Project Summary
Motivation: Glaucoma is a leading cause of irreversible blindness affecting 3 million patients in the US. About
50% of people with glaucoma are unaware of their condition, and racial and ethnic minority groups are
particularly affected due to a lack of access to affordable ophthalmic care. Glaucoma detection with deep
learning using retinal imaging is promising to provide affordable glaucoma screening to reduce health
disparities, which can be deployed in primary care and pharmacies without needing individuals to visit the more
expensive eye clinics for screening. It remains unclear if existing deep learning models for glaucoma detection
are equitable, and minimal studies have been conducted to develop novel methods to reduce performance
disparities. We hypothesize that more equitable performance in glaucoma detection can be achieved by
developing equity-aware deep learning techniques. We propose new equity-scaled performance metrics of the
area under the receiver operating characteristic curve, sensitivity, and specificity for model equity assessment,
which penalize raw performance metrics with performance variability across identity groups.

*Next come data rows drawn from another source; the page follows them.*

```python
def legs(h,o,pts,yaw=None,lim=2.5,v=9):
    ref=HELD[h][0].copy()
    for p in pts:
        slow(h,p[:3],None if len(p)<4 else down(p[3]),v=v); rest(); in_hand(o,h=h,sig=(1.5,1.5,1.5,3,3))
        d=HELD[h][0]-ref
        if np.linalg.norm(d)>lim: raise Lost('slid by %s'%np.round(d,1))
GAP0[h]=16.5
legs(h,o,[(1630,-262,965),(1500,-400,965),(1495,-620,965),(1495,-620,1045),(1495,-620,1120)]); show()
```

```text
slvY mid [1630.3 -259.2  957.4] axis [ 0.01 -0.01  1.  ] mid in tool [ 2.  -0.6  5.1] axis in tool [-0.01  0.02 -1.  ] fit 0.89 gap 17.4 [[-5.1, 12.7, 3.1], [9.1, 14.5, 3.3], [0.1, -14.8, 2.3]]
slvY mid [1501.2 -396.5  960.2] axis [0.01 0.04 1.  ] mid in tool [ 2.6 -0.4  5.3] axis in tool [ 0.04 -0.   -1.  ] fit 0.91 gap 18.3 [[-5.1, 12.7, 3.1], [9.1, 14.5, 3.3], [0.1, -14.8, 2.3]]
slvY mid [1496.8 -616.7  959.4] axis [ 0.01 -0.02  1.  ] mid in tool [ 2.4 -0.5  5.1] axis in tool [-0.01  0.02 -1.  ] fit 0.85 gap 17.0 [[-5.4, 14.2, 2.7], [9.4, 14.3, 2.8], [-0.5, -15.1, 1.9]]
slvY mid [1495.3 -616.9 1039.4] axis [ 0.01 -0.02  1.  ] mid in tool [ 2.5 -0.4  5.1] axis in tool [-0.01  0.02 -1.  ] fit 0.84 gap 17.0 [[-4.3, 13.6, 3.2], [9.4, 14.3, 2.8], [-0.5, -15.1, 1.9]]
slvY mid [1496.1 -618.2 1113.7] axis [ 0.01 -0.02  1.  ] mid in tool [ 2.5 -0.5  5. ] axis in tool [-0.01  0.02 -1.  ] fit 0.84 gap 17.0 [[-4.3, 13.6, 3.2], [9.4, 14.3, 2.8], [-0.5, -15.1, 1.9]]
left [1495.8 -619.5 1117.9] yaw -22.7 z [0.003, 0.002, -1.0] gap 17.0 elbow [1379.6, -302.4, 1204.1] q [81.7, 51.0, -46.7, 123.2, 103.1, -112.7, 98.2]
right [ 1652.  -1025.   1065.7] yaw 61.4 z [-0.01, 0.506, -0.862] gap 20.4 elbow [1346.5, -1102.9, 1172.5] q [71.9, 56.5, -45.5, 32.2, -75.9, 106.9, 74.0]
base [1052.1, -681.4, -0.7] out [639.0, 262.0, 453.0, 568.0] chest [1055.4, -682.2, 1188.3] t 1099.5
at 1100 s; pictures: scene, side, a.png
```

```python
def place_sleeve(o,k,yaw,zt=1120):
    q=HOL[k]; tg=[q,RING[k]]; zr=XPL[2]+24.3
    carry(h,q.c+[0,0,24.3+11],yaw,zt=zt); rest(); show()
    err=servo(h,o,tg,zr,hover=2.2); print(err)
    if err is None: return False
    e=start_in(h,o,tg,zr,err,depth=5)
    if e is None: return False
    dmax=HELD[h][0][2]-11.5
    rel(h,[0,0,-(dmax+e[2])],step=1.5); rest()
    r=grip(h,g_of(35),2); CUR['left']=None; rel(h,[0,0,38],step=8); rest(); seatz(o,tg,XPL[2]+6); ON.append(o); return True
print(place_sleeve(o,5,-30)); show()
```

Overall Approach: Our models use optical coherence tomography scans and fundus photos to predict
glaucoma diagnosis defined by clinical guidelines. We use six identity attributes: gender, race, ethnicity,
preferred language, marital status, and income level. Our equity-aware models will be compared with standard
models with and without oversampling and transfer learning measured by identity-group specific and equity-
scaled overall accuracy metrics. Aims: (1) Assessing performance equity of existing deep learning
models and developing a fair identity scaling approach. We will quantify the identity-group-specific
performance for the three widely used deep learning models including ResNet, EfficientNet, and Vision
Transformer. We will develop a novel fair identity scaling approach to equalize performance across identity
groups by reweighting the training target function by the error magnitude of each identity group proportionally.
(2) Developing identity-conditioned generative models to improve data equality for improving
performance equity. We will develop identity-conditioned generative models to synthesize identity-diagnosis-
specific training data. The generated data will be used to equalize the data availability across all identity groups
for training detection models. (3) Developing fair identity normalization models to improve glaucoma
detection equity. We will develop a fair identity normalization technique to equalize the feature importance
across identity groups. We will integrate the three equity-aware approaches to maximize performance equity.
Main Deliverables and Impacts: Our equity-aware deep learning models for automated glaucoma screening
will greatly benefit racial and ethnic minorities and socioeconomically disadvantaged groups. We will release a
large de-identified dataset with 10,000 patients to the public to study medical artificial intelligence equity.